Anti-HLA-DR MicroBeads (human) From Miltenyi Biotec

Anti-HLA-DR MicroBeads can be used for positive selection or depletion of HLA-DR expressing cells from peripheral blood, cord blood, bone marrow or lymphoid tissue. HLA-DR is present on dendritic cells, monocytes, macrophages, B cells, activated T and NK cells, as well as some epithelial cells. In a first step, HLA-DR positive cells are labelled with a magnetic bead/antibody conjugate, whereas other cells remain untouched. The cell suspension is then loaded onto a column (also available from Miltenyi Biotec) which is placed in a magnetic field. Separation is achieved by washing out unlabelled cells in the presence of the magnetic field (resulting in the HLA-DR depleted cell fraction), while HLA-DR positive cells remain on the column. After removing the column from the magnetic field, HLA-DR positive cells can be eluted with an appropriate buffer. Keep in mind that magnetic bead/antibody conjugates are present on these cells, which might cause problems for some downstream applications.

Two ml of anti-HLA-DR MicroBeads solution is sufficient for up to 100 separations or 10⁹total cells. It has to be pointed out that the full separation procedure can only be accomplished by use of Miltenyi Columns and a Miltenyi Magnetic Separation Unit. These have to be purchased separately. However, all required buffer solutions can be prepared in the lab.

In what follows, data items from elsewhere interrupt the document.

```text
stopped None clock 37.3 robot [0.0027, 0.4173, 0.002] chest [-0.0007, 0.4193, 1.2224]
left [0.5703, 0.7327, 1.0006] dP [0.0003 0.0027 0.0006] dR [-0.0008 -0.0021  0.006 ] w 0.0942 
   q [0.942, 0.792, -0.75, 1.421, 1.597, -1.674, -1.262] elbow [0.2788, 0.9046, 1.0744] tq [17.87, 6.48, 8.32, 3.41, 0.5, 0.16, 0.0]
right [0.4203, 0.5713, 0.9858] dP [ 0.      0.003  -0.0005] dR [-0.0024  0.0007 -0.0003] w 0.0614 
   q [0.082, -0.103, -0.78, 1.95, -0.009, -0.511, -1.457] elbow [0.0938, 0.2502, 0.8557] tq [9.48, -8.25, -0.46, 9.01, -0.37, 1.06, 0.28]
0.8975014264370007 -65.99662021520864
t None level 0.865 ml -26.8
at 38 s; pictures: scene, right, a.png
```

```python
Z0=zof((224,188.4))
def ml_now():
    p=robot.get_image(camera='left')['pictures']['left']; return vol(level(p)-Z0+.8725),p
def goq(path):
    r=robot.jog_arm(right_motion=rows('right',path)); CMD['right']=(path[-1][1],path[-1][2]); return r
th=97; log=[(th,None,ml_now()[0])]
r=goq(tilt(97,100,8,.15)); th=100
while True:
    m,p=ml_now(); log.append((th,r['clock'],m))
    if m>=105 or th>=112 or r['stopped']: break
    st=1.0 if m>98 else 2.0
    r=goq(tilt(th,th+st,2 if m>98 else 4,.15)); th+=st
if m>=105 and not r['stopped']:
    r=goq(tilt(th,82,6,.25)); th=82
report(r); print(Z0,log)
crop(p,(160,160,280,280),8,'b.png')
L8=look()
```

We frequently use Anti-HLA-DR MicroBeads for positive selection of antigen presenting cells (APCs) from peripheral blood mononuclear cell (PBMC) suspensions, either directly from fresh preparations, or after stimulation with different antigens. After separation, we isolate RNA from APCs. The protocol can be divided into two major steps, magnetic labelling and magnetic separation. Both parts are easy to handle and together take about 50-60 minutes. There is virtually no loss of cells when separating APCs from fresh PBMCs. The yield is about 17-22% of the full PBMC count, which is the expected fraction of APCs in PBMC suspensions. Purity repeatedly reaches more than 95% as determined by fluorescence activated cell sorting. However, if we stimulate PBMCs with antigen prior to positive selection of HLA-DR bearing cells, we commonly only gain about 30-70% of the expected APC count. Purity ranges between 70-80%. These observations might, at least in part, be explained by cell lysis during the incubation period. Moreover, down-regulation of HLA-DR on the cell surface cannot be excluded. To reach higher purities, it is possible to reload the eluted APCs on a new freshly prepared column.